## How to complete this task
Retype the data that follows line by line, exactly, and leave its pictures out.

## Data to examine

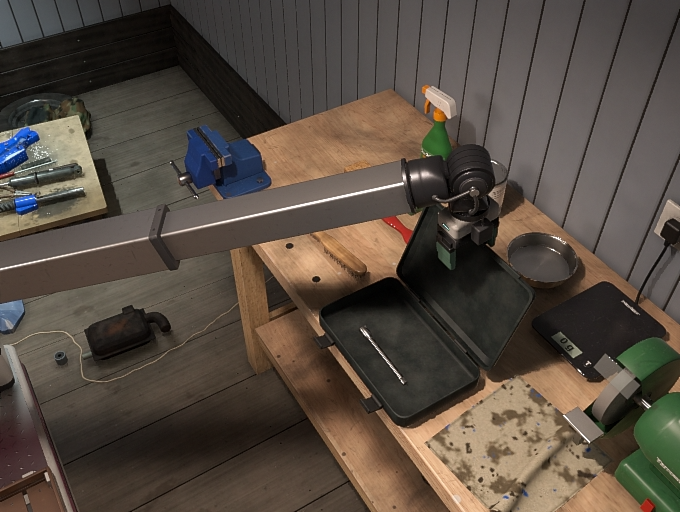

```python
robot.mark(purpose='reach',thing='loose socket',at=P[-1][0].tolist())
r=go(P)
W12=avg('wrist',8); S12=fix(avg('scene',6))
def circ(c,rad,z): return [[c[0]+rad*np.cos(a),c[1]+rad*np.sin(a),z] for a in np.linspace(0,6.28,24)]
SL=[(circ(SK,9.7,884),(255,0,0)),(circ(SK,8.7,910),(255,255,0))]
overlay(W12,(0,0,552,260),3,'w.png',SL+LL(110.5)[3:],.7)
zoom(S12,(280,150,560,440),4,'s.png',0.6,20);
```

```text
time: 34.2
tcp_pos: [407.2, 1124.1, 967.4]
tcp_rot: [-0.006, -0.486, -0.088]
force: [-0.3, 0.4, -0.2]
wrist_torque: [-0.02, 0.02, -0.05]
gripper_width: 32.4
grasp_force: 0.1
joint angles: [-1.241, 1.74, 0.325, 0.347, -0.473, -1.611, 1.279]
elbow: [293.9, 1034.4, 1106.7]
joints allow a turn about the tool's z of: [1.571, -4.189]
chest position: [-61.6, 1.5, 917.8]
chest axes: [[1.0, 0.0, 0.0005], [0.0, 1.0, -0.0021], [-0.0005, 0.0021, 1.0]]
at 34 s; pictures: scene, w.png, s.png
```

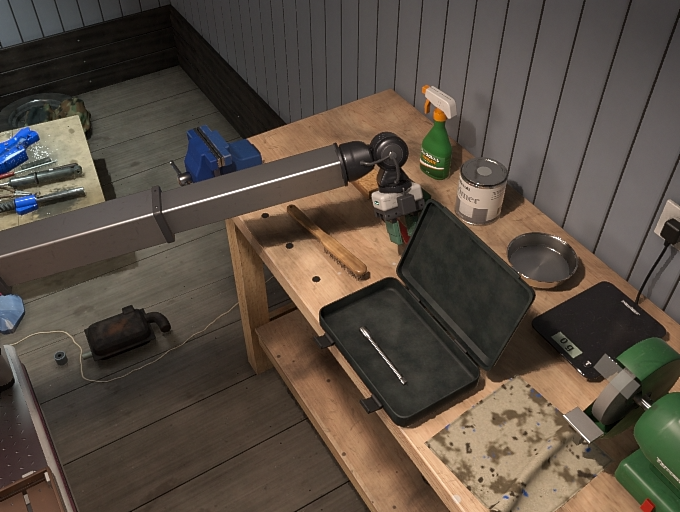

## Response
```python
robot.mark(purpose='reach',thing='loose socket',at=P[-1][0].tolist())
r=go(P)
W12=avg('wrist',8); S12=fix(avg('scene',6))
def circ(c,rad,z): return [[c[0]+rad*np.cos(a),c[1]+rad*np.sin(a),z] for a in np.linspace(0,6.28,24)]
SL=[(circ(SK,9.7,884),(255,0,0)),(circ(SK,8.7,910),(255,255,0))]
overlay(W12,(0,0,552,260),3,'w.png',SL+LL(110.5)[3:],.7)
zoom(S12,(280,150,560,440),4,'s.png',0.6,20);
```

```text
time: 34.2
tcp_pos: [407.2, 1124.1, 967.4]
tcp_rot: [-0.006, -0.486, -0.088]
force: [-0.3, 0.4, -0.2]
wrist_torque: [-0.02, 0.02, -0.05]
gripper_width: 32.4
grasp_force: 0.1
joint angles: [-1.241, 1.74, 0.325, 0.347, -0.473, -1.611, 1.279]
elbow: [293.9, 1034.4, 1106.7]
joints allow a turn about the tool's z of: [1.571, -4.189]
chest position: [-61.6, 1.5, 917.8]
chest axes: [[1.0, 0.0, 0.0005], [0.0, 1.0, -0.0021], [-0.0005, 0.0021, 1.0]]
at 34 s; pictures: scene, w.png, s.png
```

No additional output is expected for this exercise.